Compensation framework for the Board of Directors
The objective in compensating members of the Board of Directors is to attract and retain experienced individuals who are highly motivated to perform a critical role in the strategic oversight of Swiss Re and to contribute their individual business experience and expertise. The structure of compensation for members of the Board of Directors must, however, take account of the way their contribution to the success of Swiss Re differs from that of the Group EC.
It is important that the compensation components are structured to achieve a strong alignment with the interests of the other shareholders of Swiss Re. In line with best practice, a significant portion (40%) of the compensation for the Board of Directors consists of Swiss Re Ltd shares.

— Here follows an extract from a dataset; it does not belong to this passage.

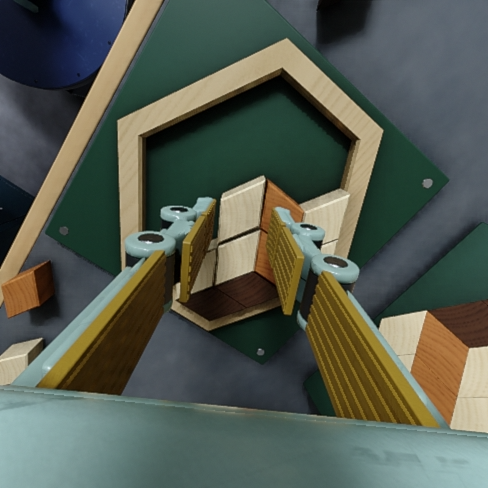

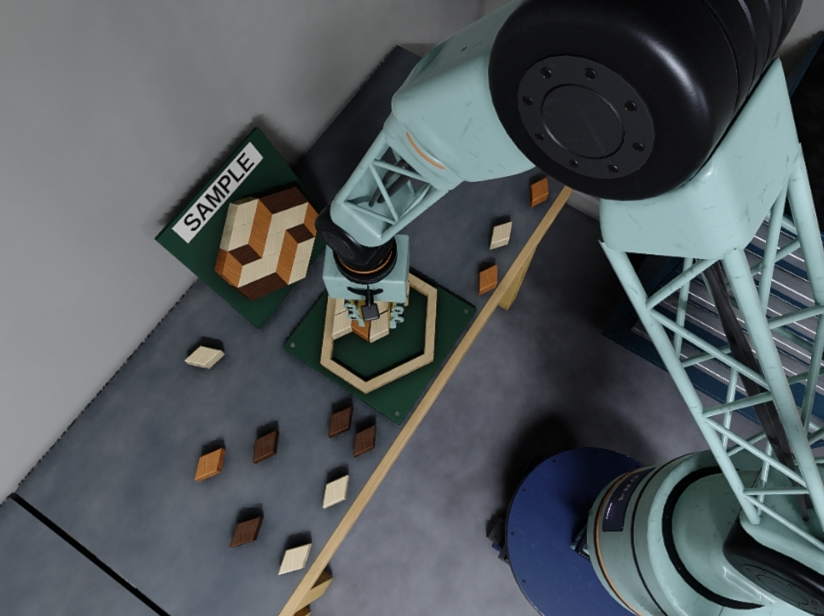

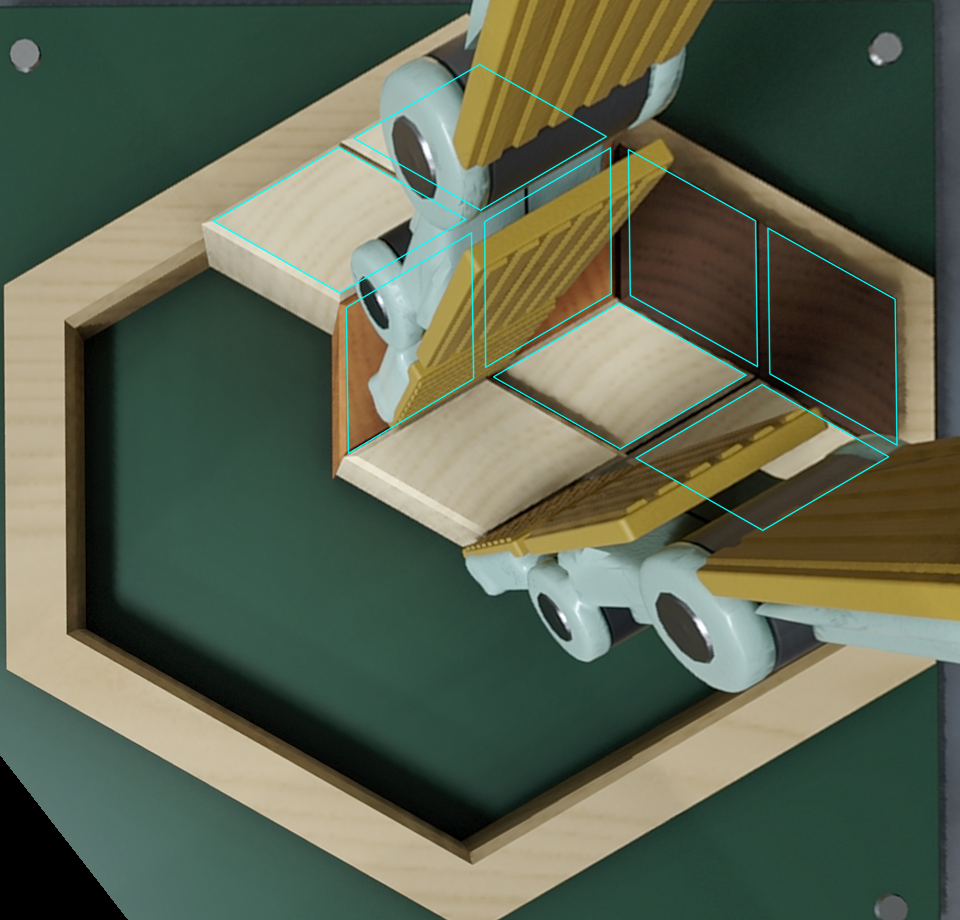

The aggregate maximum amount of compensation for the members of the Board of Directors is approved by the AGM in advance of the term of office for which the Board of Directors are elected. The Board of Directors receive no variable or performance-based compensation. The fee level for each Board member, subject to their re-election, is reviewed annually to ensure that it remains appropriate.
Fees for the members of the Board of Directors are delivered 60% in cash and 40% in Swiss Re Ltd shares, with a four-year blocking period.
Roles and time commitment
The fees for the members of the Board of Directors reflect different responsibilities and committee memberships. The individual levels of pay therefore vary.
Certain committees, such as the Audit Committee and the Finance and Risk Committee meet more frequently or hold longer meetings and hence have higher workloads.
The Chairman of the Board of Directors devotes himself full-time to his role.
In defining the position of Chairman as a full-time role, Swiss Re applies best practice for highly regulated, complex financial institutions. The Chairman participates in developing the firm’s strategy, supervises the implementation of the agreed strategy and organises the work of the Board of Directors and its committees so these bodies can fulfill their responsibilities and authorities. The Chairman also has the important task, together with the Group CEO, in representing the firm to outside parties including shareholders, industry associations, the media, political and regulatory authorities (including the Group regulator, FINMA), government officials and the general public, in all key locations where Swiss Re operates.
Swiss Re’s Vice Chairman was appointed in 2012, acting also as the Lead Independent Director since 2014.
He is a member of the Chairman’s and Governance Committee, chairs the Audit Committee and is a member of the Compensation Committee. His overall responsibility is to act as a deputy of the Chairman, if the Chairman is prevented from performing his duties or if a conflict of interest situation arises. The Board of Directors may assign further tasks to the Vice Chairman.
The degree of in-depth oversight requires a high level of professional experience and expertise from each Board member in their field. Swiss Re is confident that the skill set of its Board of Directors is well balanced, which in turn ensures an effective level of supervision.
Valid cross-border comparisons of the roles and responsibilities of the Swiss Re Board against the boards of other international companies are clearly difficult to make, given both the differing legal environment and operating context within each country. Nevertheless, it is apparent that the demands on the Swiss Re Board members continue to be high.
In addition to their core responsibilities, Board members, similar to the Chairman, are regularly asked to meet with external stakeholders including regulators and investors, all of which warrant additional time, dedication and commitment from the individuals concerned.
The aggregate compensation of the Board of Directors for the next term of office is subject to shareholder approval at the AGM as outlined in the Articles of Association.
Subsidiary boards of directors
The majority of the members of the boards at the subsidiary level are Swiss Re executives and they receive no additional fees for their services in this role. The non-executive members of the subsidiary boards receive their fees 100% in cash.